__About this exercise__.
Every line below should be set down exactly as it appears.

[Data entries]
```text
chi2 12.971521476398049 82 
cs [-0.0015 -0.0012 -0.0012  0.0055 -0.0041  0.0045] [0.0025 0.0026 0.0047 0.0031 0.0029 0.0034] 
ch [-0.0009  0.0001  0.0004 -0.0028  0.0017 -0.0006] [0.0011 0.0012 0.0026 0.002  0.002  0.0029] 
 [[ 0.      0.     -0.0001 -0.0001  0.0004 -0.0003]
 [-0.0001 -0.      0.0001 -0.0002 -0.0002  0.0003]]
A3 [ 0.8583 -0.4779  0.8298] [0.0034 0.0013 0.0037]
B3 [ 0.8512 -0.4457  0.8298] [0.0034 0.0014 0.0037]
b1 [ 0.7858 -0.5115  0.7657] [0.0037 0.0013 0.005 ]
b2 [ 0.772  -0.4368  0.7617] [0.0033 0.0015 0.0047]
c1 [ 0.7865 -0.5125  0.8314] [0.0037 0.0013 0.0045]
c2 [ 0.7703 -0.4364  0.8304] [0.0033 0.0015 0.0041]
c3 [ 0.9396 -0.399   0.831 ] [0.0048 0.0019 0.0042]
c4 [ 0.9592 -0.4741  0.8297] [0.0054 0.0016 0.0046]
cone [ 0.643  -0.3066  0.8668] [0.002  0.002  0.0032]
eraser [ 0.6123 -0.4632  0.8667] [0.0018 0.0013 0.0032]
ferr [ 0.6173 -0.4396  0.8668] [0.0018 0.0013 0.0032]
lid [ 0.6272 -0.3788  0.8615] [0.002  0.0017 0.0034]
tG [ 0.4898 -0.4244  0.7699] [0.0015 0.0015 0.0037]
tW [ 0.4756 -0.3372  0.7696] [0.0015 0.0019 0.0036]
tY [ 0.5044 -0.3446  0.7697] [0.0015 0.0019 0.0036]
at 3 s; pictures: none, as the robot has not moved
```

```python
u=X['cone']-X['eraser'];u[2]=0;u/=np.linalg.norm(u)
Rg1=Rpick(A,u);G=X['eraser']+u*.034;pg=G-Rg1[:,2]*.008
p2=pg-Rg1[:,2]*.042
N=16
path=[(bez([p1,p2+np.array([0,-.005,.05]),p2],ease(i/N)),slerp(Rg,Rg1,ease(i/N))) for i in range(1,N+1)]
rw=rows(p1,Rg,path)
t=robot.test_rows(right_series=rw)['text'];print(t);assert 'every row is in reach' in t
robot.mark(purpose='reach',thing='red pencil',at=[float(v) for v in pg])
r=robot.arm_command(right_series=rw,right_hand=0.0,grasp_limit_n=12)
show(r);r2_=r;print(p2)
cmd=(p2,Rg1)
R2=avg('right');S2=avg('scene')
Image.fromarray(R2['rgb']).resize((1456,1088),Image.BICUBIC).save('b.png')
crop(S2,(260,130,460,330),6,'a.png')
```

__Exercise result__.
```text
chi2 12.971521476398049 82 
cs [-0.0015 -0.0012 -0.0012  0.0055 -0.0041  0.0045] [0.0025 0.0026 0.0047 0.0031 0.0029 0.0034] 
ch [-0.0009  0.0001  0.0004 -0.0028  0.0017 -0.0006] [0.0011 0.0012 0.0026 0.002  0.002  0.0029] 
 [[ 0.      0.     -0.0001 -0.0001  0.0004 -0.0003]
 [-0.0001 -0.      0.0001 -0.0002 -0.0002  0.0003]]
A3 [ 0.8583 -0.4779  0.8298] [0.0034 0.0013 0.0037]
B3 [ 0.8512 -0.4457  0.8298] [0.0034 0.0014 0.0037]
b1 [ 0.7858 -0.5115  0.7657] [0.0037 0.0013 0.005 ]
b2 [ 0.772  -0.4368  0.7617] [0.0033 0.0015 0.0047]
c1 [ 0.7865 -0.5125  0.8314] [0.0037 0.0013 0.0045]
c2 [ 0.7703 -0.4364  0.8304] [0.0033 0.0015 0.0041]
c3 [ 0.9396 -0.399   0.831 ] [0.0048 0.0019 0.0042]
c4 [ 0.9592 -0.4741  0.8297] [0.0054 0.0016 0.0046]
cone [ 0.643  -0.3066  0.8668] [0.002  0.002  0.0032]
eraser [ 0.6123 -0.4632  0.8667] [0.0018 0.0013 0.0032]
ferr [ 0.6173 -0.4396  0.8668] [0.0018 0.0013 0.0032]
lid [ 0.6272 -0.3788  0.8615] [0.002  0.0017 0.0034]
tG [ 0.4898 -0.4244  0.7699] [0.0015 0.0015 0.0037]
tW [ 0.4756 -0.3372  0.7696] [0.0015 0.0019 0.0036]
tY [ 0.5044 -0.3446  0.7697] [0.0015 0.0019 0.0036]
at 3 s; pictures: none, as the robot has not moved
```

```python
u=X['cone']-X['eraser'];u[2]=0;u/=np.linalg.norm(u)
Rg1=Rpick(A,u);G=X['eraser']+u*.034;pg=G-Rg1[:,2]*.008
p2=pg-Rg1[:,2]*.042
N=16
path=[(bez([p1,p2+np.array([0,-.005,.05]),p2],ease(i/N)),slerp(Rg,Rg1,ease(i/N))) for i in range(1,N+1)]
rw=rows(p1,Rg,path)
t=robot.test_rows(right_series=rw)['text'];print(t);assert 'every row is in reach' in t
robot.mark(purpose='reach',thing='red pencil',at=[float(v) for v in pg])
r=robot.arm_command(right_series=rw,right_hand=0.0,grasp_limit_n=12)
show(r);r2_=r;print(p2)
cmd=(p2,Rg1)
R2=avg('right');S2=avg('scene')
Image.fromarray(R2['rgb']).resize((1456,1088),Image.BICUBIC).save('b.png')
crop(S2,(260,130,460,330),6,'a.png')
```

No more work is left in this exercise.